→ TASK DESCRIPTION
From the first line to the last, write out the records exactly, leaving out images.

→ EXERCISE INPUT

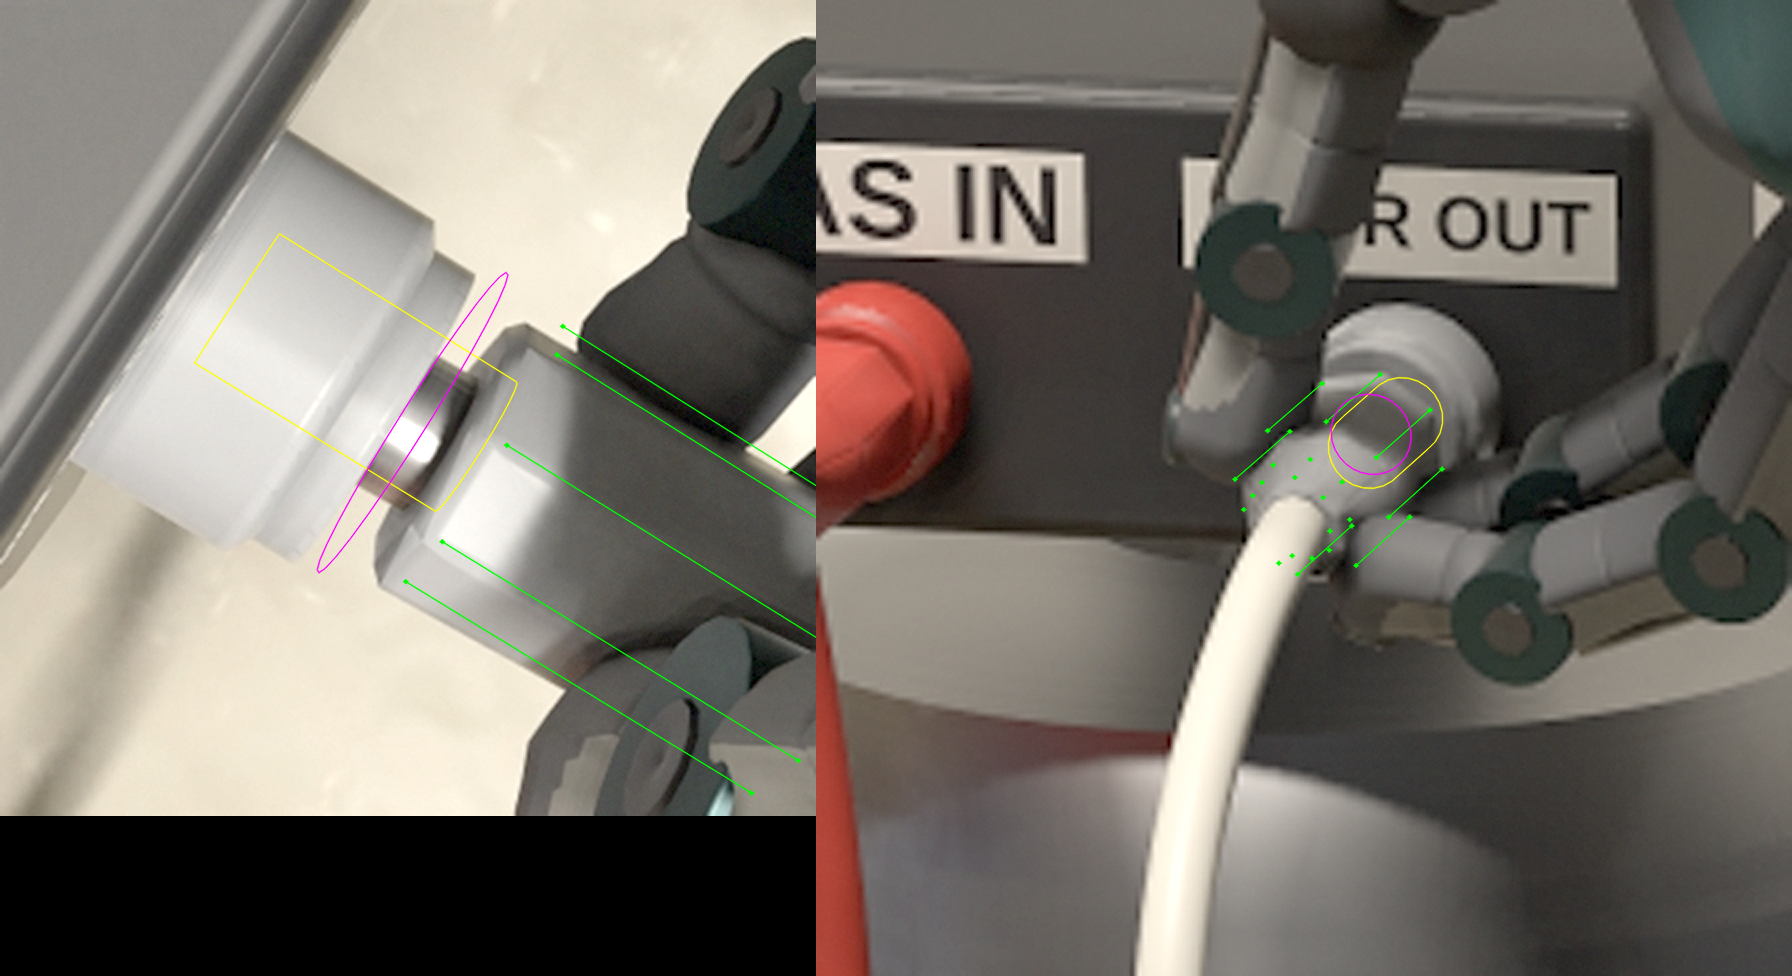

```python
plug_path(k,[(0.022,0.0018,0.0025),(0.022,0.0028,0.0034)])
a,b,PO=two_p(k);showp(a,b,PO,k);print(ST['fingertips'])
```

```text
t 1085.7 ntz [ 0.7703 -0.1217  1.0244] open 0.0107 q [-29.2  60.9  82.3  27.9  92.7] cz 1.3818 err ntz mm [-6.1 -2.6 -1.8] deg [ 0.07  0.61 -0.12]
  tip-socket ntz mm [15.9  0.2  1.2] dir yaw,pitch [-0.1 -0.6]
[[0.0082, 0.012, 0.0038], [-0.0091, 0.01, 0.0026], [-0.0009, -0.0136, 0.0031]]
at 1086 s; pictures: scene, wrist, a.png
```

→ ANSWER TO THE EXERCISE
```python
plug_path(k,[(0.022,0.0018,0.0025),(0.022,0.0028,0.0034)])
a,b,PO=two_p(k);showp(a,b,PO,k);print(ST['fingertips'])
```

```text
t 1085.7 ntz [ 0.7703 -0.1217  1.0244] open 0.0107 q [-29.2  60.9  82.3  27.9  92.7] cz 1.3818 err ntz mm [-6.1 -2.6 -1.8] deg [ 0.07  0.61 -0.12]
  tip-socket ntz mm [15.9  0.2  1.2] dir yaw,pitch [-0.1 -0.6]
[[0.0082, 0.012, 0.0038], [-0.0091, 0.01, 0.0026], [-0.0009, -0.0136, 0.0031]]
at 1086 s; pictures: scene, wrist, a.png
```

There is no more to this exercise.